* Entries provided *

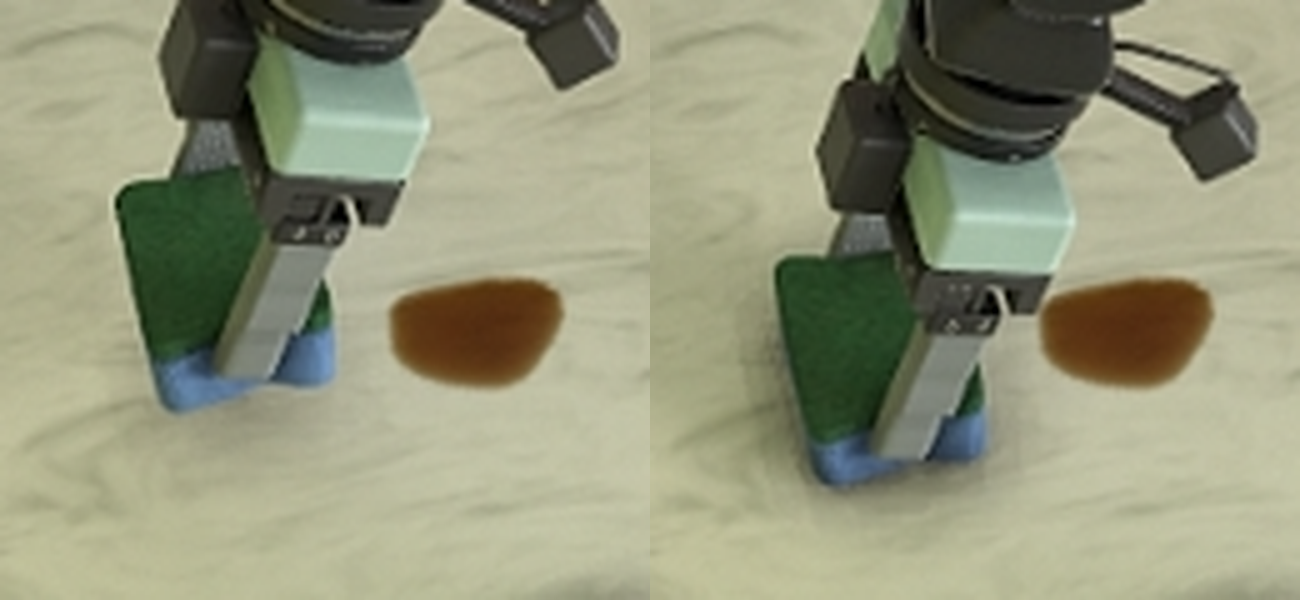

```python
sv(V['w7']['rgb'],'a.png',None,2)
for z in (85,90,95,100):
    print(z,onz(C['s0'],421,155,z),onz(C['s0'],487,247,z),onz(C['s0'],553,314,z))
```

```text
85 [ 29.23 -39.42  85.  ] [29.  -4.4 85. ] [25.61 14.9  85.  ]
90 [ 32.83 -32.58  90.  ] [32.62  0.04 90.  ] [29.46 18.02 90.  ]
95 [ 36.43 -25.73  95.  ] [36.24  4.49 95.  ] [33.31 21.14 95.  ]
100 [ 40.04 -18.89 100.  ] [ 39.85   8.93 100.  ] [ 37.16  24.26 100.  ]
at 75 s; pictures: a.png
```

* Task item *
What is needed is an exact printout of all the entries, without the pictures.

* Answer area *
```python
sv(V['w7']['rgb'],'a.png',None,2)
for z in (85,90,95,100):
    print(z,onz(C['s0'],421,155,z),onz(C['s0'],487,247,z),onz(C['s0'],553,314,z))
```

```text
85 [ 29.23 -39.42  85.  ] [29.  -4.4 85. ] [25.61 14.9  85.  ]
90 [ 32.83 -32.58  90.  ] [32.62  0.04 90.  ] [29.46 18.02 90.  ]
95 [ 36.43 -25.73  95.  ] [36.24  4.49 95.  ] [33.31 21.14 95.  ]
100 [ 40.04 -18.89 100.  ] [ 39.85   8.93 100.  ] [ 37.16  24.26 100.  ]
at 75 s; pictures: a.png
```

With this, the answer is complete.